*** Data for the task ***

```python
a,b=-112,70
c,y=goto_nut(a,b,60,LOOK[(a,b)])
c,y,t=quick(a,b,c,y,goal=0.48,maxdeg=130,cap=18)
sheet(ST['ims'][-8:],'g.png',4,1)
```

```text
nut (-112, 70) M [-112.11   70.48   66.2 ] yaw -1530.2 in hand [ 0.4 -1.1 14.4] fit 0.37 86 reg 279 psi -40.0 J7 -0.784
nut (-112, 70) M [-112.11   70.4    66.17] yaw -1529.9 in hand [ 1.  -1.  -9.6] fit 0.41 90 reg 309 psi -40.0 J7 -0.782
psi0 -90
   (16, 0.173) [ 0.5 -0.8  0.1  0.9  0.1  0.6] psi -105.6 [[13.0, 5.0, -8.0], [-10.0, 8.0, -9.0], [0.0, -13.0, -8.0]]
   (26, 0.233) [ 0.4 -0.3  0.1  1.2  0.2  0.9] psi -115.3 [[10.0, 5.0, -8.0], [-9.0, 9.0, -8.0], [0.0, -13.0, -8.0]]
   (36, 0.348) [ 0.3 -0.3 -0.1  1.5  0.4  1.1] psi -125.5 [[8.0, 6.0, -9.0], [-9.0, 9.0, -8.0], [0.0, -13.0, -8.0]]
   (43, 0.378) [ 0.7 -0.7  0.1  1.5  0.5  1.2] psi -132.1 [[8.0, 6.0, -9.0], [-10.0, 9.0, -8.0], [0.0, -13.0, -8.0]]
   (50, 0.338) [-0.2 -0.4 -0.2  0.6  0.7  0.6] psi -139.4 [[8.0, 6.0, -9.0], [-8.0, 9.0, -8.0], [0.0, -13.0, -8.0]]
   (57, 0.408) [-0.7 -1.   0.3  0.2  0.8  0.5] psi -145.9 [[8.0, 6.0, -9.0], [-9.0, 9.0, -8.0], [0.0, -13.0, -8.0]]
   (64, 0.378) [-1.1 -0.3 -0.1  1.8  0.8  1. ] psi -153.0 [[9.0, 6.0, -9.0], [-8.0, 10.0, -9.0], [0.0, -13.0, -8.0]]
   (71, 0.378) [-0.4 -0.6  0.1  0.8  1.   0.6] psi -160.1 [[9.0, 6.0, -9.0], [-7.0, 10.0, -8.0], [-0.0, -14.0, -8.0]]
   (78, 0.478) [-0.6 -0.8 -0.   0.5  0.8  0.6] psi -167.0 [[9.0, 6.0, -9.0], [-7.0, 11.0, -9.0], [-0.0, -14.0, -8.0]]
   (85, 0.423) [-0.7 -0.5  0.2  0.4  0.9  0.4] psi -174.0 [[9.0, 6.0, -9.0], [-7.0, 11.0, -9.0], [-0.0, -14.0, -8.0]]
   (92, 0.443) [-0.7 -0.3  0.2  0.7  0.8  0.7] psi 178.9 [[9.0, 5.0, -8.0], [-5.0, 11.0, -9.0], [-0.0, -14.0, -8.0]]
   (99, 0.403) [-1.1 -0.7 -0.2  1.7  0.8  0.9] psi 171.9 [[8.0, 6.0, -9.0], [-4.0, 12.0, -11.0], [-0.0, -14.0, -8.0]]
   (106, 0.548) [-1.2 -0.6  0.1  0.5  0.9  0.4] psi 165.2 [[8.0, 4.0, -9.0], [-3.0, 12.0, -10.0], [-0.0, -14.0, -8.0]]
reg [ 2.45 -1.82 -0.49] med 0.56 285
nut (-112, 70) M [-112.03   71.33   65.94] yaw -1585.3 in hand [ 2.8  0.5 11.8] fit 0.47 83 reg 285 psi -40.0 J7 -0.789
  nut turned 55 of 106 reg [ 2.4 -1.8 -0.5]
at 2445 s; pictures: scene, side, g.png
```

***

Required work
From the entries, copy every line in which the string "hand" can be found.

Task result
nut (-112, 70) M [-112.11   70.48   66.2 ] yaw -1530.2 in hand [ 0.4 -1.1 14.4] fit 0.37 86 reg 279 psi -40.0 J7 -0.784
nut (-112, 70) M [-112.11   70.4    66.17] yaw -1529.9 in hand [ 1.  -1.  -9.6] fit 0.41 90 reg 309 psi -40.0 J7 -0.782
nut (-112, 70) M [-112.03   71.33   65.94] yaw -1585.3 in hand [ 2.8  0.5 11.8] fit 0.47 83 reg 285 psi -40.0 J7 -0.789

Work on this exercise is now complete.